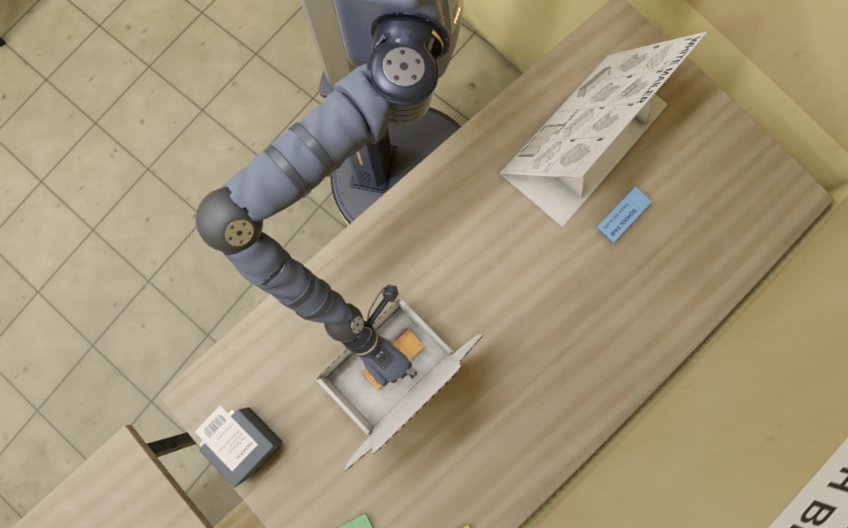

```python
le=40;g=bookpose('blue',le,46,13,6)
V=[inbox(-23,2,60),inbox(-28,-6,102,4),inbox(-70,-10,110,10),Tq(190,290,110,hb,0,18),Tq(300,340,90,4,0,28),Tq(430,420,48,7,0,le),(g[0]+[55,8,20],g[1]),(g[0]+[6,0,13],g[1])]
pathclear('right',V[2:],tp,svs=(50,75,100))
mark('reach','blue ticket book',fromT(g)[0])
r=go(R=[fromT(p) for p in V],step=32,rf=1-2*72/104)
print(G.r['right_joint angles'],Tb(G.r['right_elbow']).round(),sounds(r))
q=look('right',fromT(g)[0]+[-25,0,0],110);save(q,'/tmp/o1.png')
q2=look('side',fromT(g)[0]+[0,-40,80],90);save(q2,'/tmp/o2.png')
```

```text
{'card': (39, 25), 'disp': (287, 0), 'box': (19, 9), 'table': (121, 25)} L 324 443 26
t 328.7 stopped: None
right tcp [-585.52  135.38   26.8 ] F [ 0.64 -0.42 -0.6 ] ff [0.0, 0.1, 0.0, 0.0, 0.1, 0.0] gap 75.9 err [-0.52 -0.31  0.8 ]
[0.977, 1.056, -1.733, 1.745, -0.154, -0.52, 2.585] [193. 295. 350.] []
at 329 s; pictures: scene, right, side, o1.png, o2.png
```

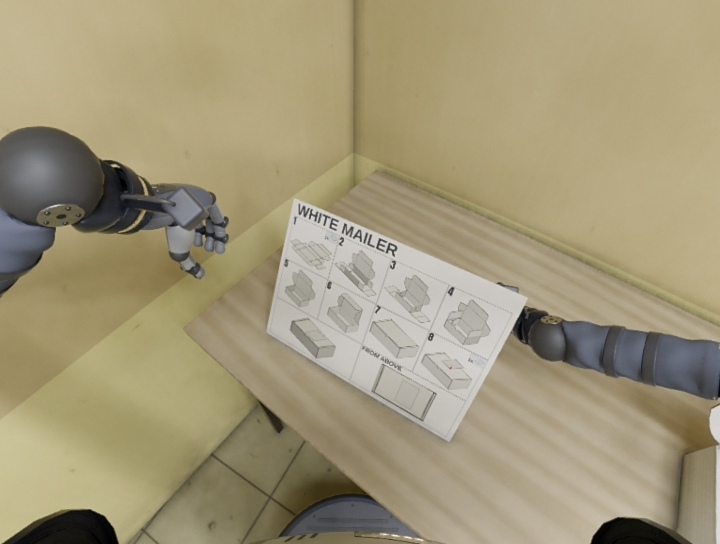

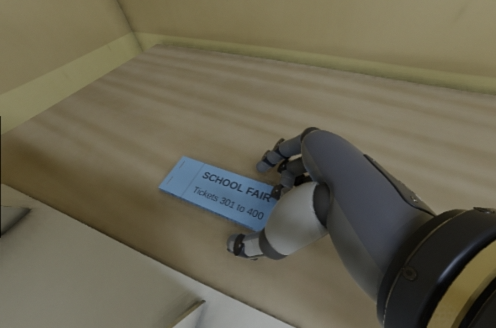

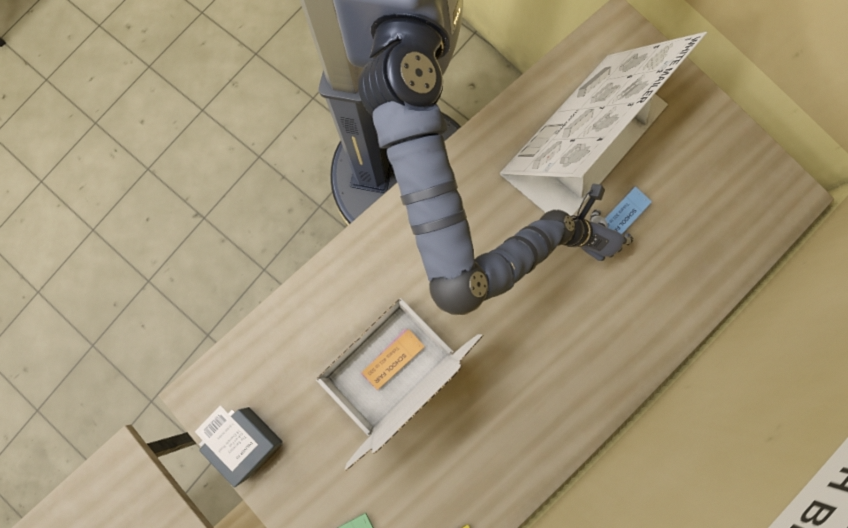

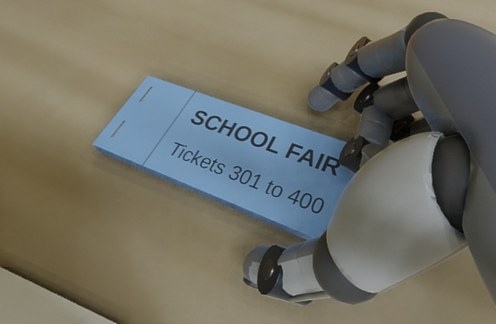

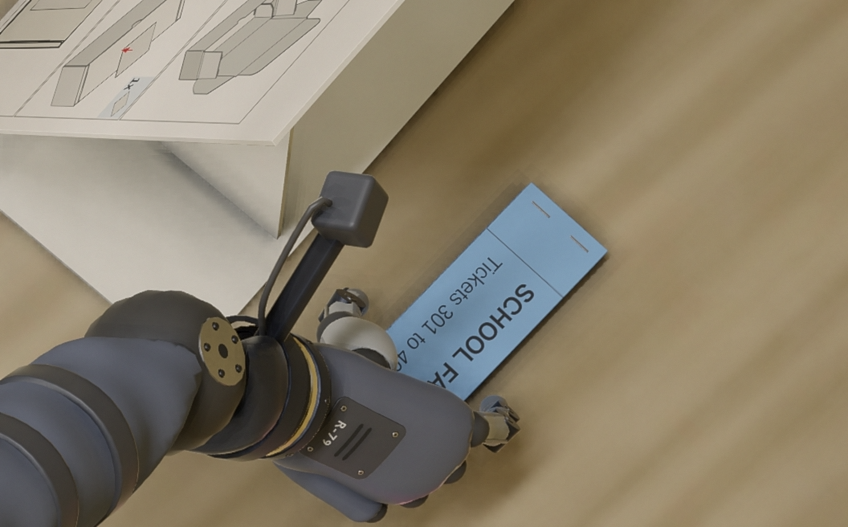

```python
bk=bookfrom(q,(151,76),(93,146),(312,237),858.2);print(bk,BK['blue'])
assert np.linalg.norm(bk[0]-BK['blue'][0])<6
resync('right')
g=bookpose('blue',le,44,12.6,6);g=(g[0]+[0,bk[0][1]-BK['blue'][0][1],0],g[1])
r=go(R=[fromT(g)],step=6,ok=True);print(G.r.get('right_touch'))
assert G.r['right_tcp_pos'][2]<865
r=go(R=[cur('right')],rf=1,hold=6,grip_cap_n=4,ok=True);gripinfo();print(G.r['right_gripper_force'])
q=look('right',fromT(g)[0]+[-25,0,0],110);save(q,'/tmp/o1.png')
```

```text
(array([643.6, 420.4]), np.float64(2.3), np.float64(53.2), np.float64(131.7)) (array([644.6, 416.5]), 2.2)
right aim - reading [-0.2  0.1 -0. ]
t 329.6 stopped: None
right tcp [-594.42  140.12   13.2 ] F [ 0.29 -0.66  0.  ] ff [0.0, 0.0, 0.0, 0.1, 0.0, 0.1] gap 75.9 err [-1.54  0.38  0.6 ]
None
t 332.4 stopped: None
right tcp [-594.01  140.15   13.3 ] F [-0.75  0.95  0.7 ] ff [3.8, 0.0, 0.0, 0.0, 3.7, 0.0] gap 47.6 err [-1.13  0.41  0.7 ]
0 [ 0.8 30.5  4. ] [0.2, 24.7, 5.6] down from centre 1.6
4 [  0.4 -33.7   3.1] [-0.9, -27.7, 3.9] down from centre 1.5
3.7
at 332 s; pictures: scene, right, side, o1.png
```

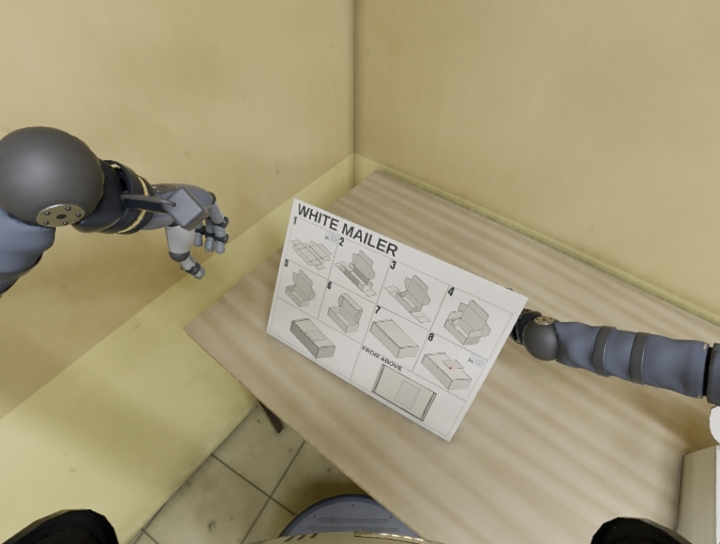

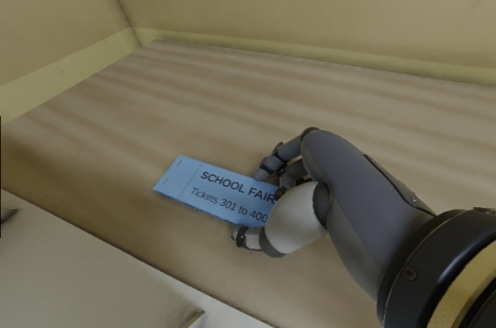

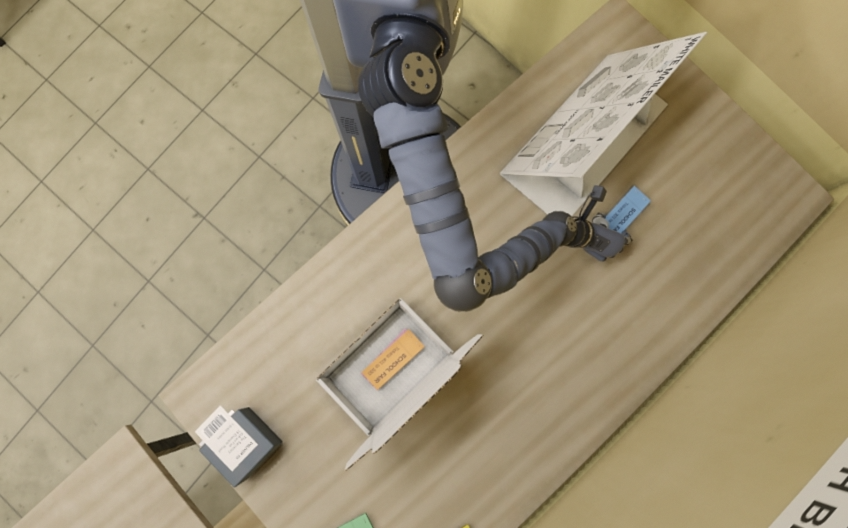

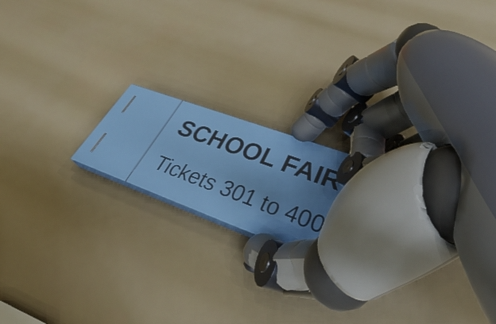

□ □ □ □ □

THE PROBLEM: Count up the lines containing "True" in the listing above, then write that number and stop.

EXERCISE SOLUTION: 2